Les preuves recueillies par l'ancienne experte de l'ONU et Trial reposent sur des documents comptables d'Hussar correspondant aux achats d'or entre mai 2003 et avril 2005, des permis d'importation et d'exportation de l'or indiquant son lieu d'origine (la RDC) et divers autres déclarations et documents.

Nouvelle campagne

"Nous enquêtons sur d'autres entreprises et notre travail ne s'arrête pas avec cette affaire", a affirmé Philip Grant. "Tant que l'impunité demeure, les pratiques illégales continuent, car les profits sont énormes", a-t-il expliqué. L'entreprise Metalor à Neuchâtel est aussi dans le collimateur, mais les preuves ne sont pas suffisantes.
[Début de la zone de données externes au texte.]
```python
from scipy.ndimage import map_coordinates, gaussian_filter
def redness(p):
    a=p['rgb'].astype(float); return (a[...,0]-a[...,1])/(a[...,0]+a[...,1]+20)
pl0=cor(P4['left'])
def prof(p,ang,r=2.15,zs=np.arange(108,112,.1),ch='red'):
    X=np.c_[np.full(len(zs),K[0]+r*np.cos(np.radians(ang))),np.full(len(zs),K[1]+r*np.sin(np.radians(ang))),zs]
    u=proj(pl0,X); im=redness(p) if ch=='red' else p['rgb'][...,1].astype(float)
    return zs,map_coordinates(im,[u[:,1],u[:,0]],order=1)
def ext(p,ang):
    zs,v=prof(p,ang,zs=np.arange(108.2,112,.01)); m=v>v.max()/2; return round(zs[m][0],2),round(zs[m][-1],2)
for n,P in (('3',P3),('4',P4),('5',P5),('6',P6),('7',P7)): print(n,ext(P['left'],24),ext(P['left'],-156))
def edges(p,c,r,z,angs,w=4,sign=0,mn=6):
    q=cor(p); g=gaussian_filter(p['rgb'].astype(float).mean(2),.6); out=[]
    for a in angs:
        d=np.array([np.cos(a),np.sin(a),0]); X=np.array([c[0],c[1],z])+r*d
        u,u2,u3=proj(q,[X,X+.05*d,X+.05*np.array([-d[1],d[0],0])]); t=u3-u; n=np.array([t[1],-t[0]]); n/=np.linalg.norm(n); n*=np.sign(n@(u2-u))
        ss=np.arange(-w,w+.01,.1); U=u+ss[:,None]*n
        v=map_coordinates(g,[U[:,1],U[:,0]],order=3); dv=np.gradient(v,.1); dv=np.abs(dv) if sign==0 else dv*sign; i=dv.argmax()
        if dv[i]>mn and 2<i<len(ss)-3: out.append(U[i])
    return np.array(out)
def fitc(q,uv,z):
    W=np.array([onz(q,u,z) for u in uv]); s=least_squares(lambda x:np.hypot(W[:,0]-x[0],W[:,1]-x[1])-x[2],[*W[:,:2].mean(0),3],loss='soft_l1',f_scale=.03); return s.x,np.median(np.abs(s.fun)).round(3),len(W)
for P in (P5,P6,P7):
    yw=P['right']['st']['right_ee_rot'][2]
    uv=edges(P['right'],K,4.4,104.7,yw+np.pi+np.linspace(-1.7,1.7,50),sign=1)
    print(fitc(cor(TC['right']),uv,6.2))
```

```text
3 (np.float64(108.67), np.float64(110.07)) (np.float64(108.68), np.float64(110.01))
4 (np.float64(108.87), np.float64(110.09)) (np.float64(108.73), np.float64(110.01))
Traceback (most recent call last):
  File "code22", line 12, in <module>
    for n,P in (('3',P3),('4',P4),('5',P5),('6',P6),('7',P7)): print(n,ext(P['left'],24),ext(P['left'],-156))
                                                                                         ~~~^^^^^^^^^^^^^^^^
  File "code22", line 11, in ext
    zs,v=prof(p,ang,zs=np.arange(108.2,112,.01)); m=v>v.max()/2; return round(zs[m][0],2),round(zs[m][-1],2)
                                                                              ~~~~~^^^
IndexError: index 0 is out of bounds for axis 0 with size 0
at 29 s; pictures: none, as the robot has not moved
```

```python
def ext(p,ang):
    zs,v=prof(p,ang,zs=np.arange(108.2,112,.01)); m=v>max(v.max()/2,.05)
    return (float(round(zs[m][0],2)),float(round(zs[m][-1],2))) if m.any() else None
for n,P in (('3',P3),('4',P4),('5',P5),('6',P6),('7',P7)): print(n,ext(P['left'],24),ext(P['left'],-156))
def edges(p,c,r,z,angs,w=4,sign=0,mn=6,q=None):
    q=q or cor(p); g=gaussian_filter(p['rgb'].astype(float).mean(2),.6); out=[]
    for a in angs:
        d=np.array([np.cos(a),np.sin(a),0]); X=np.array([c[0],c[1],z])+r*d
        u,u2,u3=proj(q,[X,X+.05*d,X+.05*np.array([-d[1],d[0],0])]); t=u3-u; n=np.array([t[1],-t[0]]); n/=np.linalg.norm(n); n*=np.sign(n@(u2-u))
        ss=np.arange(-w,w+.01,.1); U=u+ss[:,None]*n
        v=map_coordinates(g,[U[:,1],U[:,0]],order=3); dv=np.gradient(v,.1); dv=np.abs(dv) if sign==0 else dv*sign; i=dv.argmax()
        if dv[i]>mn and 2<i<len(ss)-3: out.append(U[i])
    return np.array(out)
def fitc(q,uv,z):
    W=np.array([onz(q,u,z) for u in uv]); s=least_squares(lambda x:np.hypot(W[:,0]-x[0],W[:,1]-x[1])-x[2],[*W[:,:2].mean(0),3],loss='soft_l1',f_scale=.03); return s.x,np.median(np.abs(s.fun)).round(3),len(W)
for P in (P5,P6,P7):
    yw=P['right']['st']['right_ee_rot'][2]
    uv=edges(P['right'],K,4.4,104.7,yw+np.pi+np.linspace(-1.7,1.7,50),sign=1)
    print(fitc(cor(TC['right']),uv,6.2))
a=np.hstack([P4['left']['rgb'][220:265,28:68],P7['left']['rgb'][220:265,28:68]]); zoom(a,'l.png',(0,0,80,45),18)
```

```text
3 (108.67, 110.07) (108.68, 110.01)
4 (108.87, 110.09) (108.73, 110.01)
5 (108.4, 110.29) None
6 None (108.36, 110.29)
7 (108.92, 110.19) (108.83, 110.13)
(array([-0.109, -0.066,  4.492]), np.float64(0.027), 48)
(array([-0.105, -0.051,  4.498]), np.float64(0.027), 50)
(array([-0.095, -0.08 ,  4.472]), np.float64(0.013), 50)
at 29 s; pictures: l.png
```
"Il est temps que cela change", a ajouté le responsable de Trial, en annonçant le lancement d'une nouvelle campagne "Stop Pillage" avec le Conflict Awareness Project et l'Open Society Justice Initiative. Cette campagne vise à sensibiliser l'opinion publique à la question du pillage des matières premières, à ses liens avec les conflits armés et à la responsabilité de tous les acteurs de cette chaîne, y compris en Suisse.

Contactée, l'entreprise Argor-Heraeus déclare dans un communiqué diffusé en soirée "refuser fermement ces accusations pour des faits dont elle avait déjà été blanchie dans le cadre d'enquêtes approfondies menées par l'ONU, le Secrétariat d'Etat à l'économie (SECO) et l'Autorité de surveillance des marchés financiers (FINMA).